Different Dynamical Ages for the Two Young and Coeval LMC Star Clusters NGC 1805 and NGC 1818 Imprinted on Their Binary Populations
Aaron M. Geller, Richard de Grijs, Chengyuan Li, Jarrod R. Hurley

TL;DR
This study uses N-body simulations to show that two young, coeval LMC star clusters have different binary star radial distributions due to their different dynamical ages, despite similar initial conditions.
Contribution
It demonstrates that initial substructure and dynamical age differences can explain the observed binary frequency trends in NGC 1805 and NGC 1818.
Findings
Both clusters could have started with the same binary properties.
NGC 1805 is dynamically older than NGC 1818.

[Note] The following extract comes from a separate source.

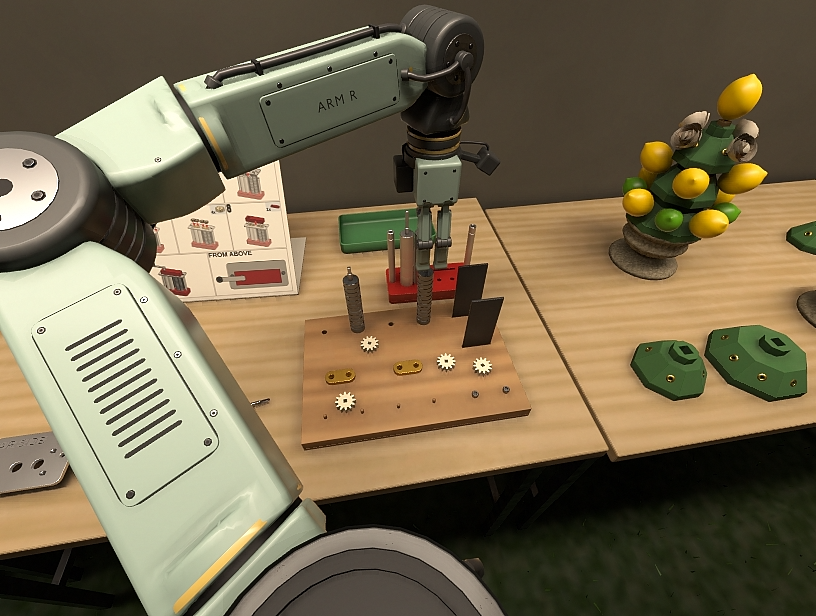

Binary distributions evolve with dynamical age and mass segregation.
Abstract
The two Large Magellanic Cloud star clusters NGC 1805 and NGC 1818 are approximately the same chronological age (~30 Myr), but show different radial trends in binary frequency. The F-type stars (1.3 - 2.2 MSun) in NGC 1818 have a binary frequency that decreases towards the core, while the binary frequency for stars of similar mass in NGC 1805 is flat with radius, or perhaps bimodal (with a peak in the core). We show here, through detailed N-body modeling, that both clusters could have formed with the same primordial binary frequency and with binary orbital elements and masses drawn from the same distributions (defined from observations of open clusters and the field of our Galaxy). The observed radial trends in binary frequency for both clusters are best matched with models that have initial substructure. Furthermore, both clusters may be evolving along a very similar dynamical…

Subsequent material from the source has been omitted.